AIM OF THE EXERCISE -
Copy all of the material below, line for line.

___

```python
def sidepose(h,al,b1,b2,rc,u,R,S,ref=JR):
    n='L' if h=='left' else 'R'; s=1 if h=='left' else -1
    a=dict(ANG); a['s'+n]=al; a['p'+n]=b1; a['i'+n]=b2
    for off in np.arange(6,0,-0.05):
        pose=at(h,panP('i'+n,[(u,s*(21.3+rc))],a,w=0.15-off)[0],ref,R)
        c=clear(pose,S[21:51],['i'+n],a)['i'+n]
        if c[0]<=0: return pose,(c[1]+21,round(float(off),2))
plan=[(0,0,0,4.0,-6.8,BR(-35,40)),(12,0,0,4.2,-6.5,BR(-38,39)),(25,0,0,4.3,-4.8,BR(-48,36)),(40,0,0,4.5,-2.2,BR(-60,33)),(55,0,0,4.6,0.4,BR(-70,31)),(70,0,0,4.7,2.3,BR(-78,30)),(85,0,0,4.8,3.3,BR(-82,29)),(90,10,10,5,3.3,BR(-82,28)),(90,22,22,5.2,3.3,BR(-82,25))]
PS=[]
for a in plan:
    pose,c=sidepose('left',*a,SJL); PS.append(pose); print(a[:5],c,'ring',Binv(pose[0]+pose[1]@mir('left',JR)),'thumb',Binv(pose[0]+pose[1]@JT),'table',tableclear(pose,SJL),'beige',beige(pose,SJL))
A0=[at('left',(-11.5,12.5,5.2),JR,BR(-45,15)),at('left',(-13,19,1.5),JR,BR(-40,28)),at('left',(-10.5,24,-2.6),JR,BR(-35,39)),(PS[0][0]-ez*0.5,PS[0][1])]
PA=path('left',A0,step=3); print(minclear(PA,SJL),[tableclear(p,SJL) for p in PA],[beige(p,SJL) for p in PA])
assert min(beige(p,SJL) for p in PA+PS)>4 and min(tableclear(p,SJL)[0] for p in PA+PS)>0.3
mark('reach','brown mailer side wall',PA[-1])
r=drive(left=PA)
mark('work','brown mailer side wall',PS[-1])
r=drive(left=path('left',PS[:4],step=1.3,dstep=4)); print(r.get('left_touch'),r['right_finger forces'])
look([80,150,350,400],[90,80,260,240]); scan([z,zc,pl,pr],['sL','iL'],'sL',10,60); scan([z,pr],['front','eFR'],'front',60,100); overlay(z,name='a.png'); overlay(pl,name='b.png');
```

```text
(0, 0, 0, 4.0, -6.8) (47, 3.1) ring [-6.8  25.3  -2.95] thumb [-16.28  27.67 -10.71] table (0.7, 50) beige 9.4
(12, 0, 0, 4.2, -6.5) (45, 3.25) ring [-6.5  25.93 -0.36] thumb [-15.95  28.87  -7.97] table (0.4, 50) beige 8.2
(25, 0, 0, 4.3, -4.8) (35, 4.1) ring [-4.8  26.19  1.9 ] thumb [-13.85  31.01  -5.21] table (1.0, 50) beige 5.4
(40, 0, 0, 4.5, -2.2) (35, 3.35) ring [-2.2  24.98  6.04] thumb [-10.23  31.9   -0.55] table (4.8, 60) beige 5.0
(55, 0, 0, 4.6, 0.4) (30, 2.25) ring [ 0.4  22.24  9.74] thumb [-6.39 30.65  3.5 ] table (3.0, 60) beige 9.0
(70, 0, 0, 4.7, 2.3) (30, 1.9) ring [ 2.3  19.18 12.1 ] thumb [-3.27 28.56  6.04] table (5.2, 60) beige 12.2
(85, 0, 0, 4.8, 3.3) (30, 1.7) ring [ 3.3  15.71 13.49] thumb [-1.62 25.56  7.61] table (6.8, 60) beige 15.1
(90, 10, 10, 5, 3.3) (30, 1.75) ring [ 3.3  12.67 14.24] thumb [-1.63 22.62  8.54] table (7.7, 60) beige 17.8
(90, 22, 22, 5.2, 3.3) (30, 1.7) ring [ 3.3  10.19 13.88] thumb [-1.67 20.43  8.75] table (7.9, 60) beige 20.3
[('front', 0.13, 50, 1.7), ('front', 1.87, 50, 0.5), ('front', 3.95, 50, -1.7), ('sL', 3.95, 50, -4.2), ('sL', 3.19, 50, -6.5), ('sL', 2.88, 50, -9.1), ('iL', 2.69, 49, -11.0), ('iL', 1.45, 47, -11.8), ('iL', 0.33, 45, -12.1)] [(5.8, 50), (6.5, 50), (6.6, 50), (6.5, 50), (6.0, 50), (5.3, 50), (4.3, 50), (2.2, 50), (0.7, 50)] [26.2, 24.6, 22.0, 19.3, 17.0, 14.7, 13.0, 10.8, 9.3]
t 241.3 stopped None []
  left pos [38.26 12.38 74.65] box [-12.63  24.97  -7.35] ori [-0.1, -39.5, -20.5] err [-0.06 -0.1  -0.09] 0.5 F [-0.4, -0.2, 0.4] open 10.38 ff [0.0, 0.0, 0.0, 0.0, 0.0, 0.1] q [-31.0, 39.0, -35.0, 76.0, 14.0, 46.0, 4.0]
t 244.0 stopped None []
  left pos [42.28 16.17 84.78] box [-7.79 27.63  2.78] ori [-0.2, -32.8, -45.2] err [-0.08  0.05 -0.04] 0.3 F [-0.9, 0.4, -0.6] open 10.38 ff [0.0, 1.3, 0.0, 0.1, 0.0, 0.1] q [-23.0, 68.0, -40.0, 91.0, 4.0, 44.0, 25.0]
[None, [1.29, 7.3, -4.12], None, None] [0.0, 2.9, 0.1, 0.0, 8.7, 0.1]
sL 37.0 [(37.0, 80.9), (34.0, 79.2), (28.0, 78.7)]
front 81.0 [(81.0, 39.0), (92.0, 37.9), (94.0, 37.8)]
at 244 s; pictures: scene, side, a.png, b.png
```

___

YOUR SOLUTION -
```python
def sidepose(h,al,b1,b2,rc,u,R,S,ref=JR):
    n='L' if h=='left' else 'R'; s=1 if h=='left' else -1
    a=dict(ANG); a['s'+n]=al; a['p'+n]=b1; a['i'+n]=b2
    for off in np.arange(6,0,-0.05):
        pose=at(h,panP('i'+n,[(u,s*(21.3+rc))],a,w=0.15-off)[0],ref,R)
        c=clear(pose,S[21:51],['i'+n],a)['i'+n]
        if c[0]<=0: return pose,(c[1]+21,round(float(off),2))
plan=[(0,0,0,4.0,-6.8,BR(-35,40)),(12,0,0,4.2,-6.5,BR(-38,39)),(25,0,0,4.3,-4.8,BR(-48,36)),(40,0,0,4.5,-2.2,BR(-60,33)),(55,0,0,4.6,0.4,BR(-70,31)),(70,0,0,4.7,2.3,BR(-78,30)),(85,0,0,4.8,3.3,BR(-82,29)),(90,10,10,5,3.3,BR(-82,28)),(90,22,22,5.2,3.3,BR(-82,25))]
PS=[]
for a in plan:
    pose,c=sidepose('left',*a,SJL); PS.append(pose); print(a[:5],c,'ring',Binv(pose[0]+pose[1]@mir('left',JR)),'thumb',Binv(pose[0]+pose[1]@JT),'table',tableclear(pose,SJL),'beige',beige(pose,SJL))
A0=[at('left',(-11.5,12.5,5.2),JR,BR(-45,15)),at('left',(-13,19,1.5),JR,BR(-40,28)),at('left',(-10.5,24,-2.6),JR,BR(-35,39)),(PS[0][0]-ez*0.5,PS[0][1])]
PA=path('left',A0,step=3); print(minclear(PA,SJL),[tableclear(p,SJL) for p in PA],[beige(p,SJL) for p in PA])
assert min(beige(p,SJL) for p in PA+PS)>4 and min(tableclear(p,SJL)[0] for p in PA+PS)>0.3
mark('reach','brown mailer side wall',PA[-1])
r=drive(left=PA)
mark('work','brown mailer side wall',PS[-1])
r=drive(left=path('left',PS[:4],step=1.3,dstep=4)); print(r.get('left_touch'),r['right_finger forces'])
look([80,150,350,400],[90,80,260,240]); scan([z,zc,pl,pr],['sL','iL'],'sL',10,60); scan([z,pr],['front','eFR'],'front',60,100); overlay(z,name='a.png'); overlay(pl,name='b.png');
```

```text
(0, 0, 0, 4.0, -6.8) (47, 3.1) ring [-6.8  25.3  -2.95] thumb [-16.28  27.67 -10.71] table (0.7, 50) beige 9.4
(12, 0, 0, 4.2, -6.5) (45, 3.25) ring [-6.5  25.93 -0.36] thumb [-15.95  28.87  -7.97] table (0.4, 50) beige 8.2
(25, 0, 0, 4.3, -4.8) (35, 4.1) ring [-4.8  26.19  1.9 ] thumb [-13.85  31.01  -5.21] table (1.0, 50) beige 5.4
(40, 0, 0, 4.5, -2.2) (35, 3.35) ring [-2.2  24.98  6.04] thumb [-10.23  31.9   -0.55] table (4.8, 60) beige 5.0
(55, 0, 0, 4.6, 0.4) (30, 2.25) ring [ 0.4  22.24  9.74] thumb [-6.39 30.65  3.5 ] table (3.0, 60) beige 9.0
(70, 0, 0, 4.7, 2.3) (30, 1.9) ring [ 2.3  19.18 12.1 ] thumb [-3.27 28.56  6.04] table (5.2, 60) beige 12.2
(85, 0, 0, 4.8, 3.3) (30, 1.7) ring [ 3.3  15.71 13.49] thumb [-1.62 25.56  7.61] table (6.8, 60) beige 15.1
(90, 10, 10, 5, 3.3) (30, 1.75) ring [ 3.3  12.67 14.24] thumb [-1.63 22.62  8.54] table (7.7, 60) beige 17.8
(90, 22, 22, 5.2, 3.3) (30, 1.7) ring [ 3.3  10.19 13.88] thumb [-1.67 20.43  8.75] table (7.9, 60) beige 20.3
[('front', 0.13, 50, 1.7), ('front', 1.87, 50, 0.5), ('front', 3.95, 50, -1.7), ('sL', 3.95, 50, -4.2), ('sL', 3.19, 50, -6.5), ('sL', 2.88, 50, -9.1), ('iL', 2.69, 49, -11.0), ('iL', 1.45, 47, -11.8), ('iL', 0.33, 45, -12.1)] [(5.8, 50), (6.5, 50), (6.6, 50), (6.5, 50), (6.0, 50), (5.3, 50), (4.3, 50), (2.2, 50), (0.7, 50)] [26.2, 24.6, 22.0, 19.3, 17.0, 14.7, 13.0, 10.8, 9.3]
t 241.3 stopped None []
  left pos [38.26 12.38 74.65] box [-12.63  24.97  -7.35] ori [-0.1, -39.5, -20.5] err [-0.06 -0.1  -0.09] 0.5 F [-0.4, -0.2, 0.4] open 10.38 ff [0.0, 0.0, 0.0, 0.0, 0.0, 0.1] q [-31.0, 39.0, -35.0, 76.0, 14.0, 46.0, 4.0]
t 244.0 stopped None []
  left pos [42.28 16.17 84.78] box [-7.79 27.63  2.78] ori [-0.2, -32.8, -45.2] err [-0.08  0.05 -0.04] 0.3 F [-0.9, 0.4, -0.6] open 10.38 ff [0.0, 1.3, 0.0, 0.1, 0.0, 0.1] q [-23.0, 68.0, -40.0, 91.0, 4.0, 44.0, 25.0]
[None, [1.29, 7.3, -4.12], None, None] [0.0, 2.9, 0.1, 0.0, 8.7, 0.1]
sL 37.0 [(37.0, 80.9), (34.0, 79.2), (28.0, 78.7)]
front 81.0 [(81.0, 39.0), (92.0, 37.9), (94.0, 37.8)]
at 244 s; pictures: scene, side, a.png, b.png
```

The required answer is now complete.